When CapturePolicy.NAMED_ONLY is used, Reggie converts unnamed capturing groups (...) to non-capturing (?:...) before compiling. This renumbers the surviving (named) groups sequentially, so MatchResult.group(int) no longer uses JDK-compatible 1-based indices. Any caller that pre-computed group indices from the raw pattern string using JDK counting rules will silently extract the wrong field (or null).

Reproducer

// Pattern has two unnamed groups before the named group.
// JDK: group 1 = first unnamed, group 2 = second unnamed, group 3 = named
// Reggie NAMED_ONLY: unnamed -> (?:...), so named group becomes group 1
String pattern = "(a)(b)(?<name>c)";
ReggieOptions opts = ReggieOptions.builder()
    .capturePolicy(CapturePolicy.NAMED_ONLY)
    .build();
ReggieMatcher m = Reggie.compile(pattern, opts);
MatchResult r = m.match("abc");

// JDK-compatible expectation:
System.out.println(r.group(3)); // expected "c", actual: IndexOutOfBoundsException or null
System.out.println(r.group(1)); // expected "a" (unnamed), actual: "c" (first named)

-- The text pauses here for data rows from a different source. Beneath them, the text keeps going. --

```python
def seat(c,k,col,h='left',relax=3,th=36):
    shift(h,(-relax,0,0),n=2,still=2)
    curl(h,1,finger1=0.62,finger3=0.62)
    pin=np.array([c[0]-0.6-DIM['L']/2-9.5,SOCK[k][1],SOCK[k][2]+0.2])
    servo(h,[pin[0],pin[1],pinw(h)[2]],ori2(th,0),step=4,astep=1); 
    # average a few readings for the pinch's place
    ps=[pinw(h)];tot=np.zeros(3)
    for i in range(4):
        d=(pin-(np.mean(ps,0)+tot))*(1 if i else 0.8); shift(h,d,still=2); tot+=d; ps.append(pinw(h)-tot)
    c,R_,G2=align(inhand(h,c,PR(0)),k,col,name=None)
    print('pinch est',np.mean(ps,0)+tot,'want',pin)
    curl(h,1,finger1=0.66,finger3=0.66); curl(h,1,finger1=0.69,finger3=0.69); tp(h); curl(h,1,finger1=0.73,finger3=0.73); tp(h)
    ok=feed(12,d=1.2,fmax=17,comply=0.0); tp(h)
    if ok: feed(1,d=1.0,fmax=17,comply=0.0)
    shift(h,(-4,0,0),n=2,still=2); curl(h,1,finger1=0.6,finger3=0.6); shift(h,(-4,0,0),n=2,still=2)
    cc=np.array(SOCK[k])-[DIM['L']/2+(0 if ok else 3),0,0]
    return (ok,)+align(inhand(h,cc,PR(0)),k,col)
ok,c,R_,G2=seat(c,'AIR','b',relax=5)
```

The same issue manifests in practice with any grok-style pattern that contains unnamed structural groups (e.g. the ipv6 rule, which expands to ((([0-9A-Fa-f]{1,4}:){7}...)) with ~30 unnamed groups). Code that resolves named field positions by counting all capturing parens in the raw string — as java.util.regex.Pattern does — receives wrong values for every field when NAMED_ONLY is active.

Expected behaviour

MatchResult.group(int) should maintain JDK-compatible 1-based group numbering regardless of CapturePolicy. Groups that were unnamed and made non-capturing by NAMED_ONLY should occupy their original index slot and return null (consistent with JDK behaviour for a non-participating group). This makes Reggie a drop-in replacement for java.util.regex.Matcher from the perspective of numeric group access.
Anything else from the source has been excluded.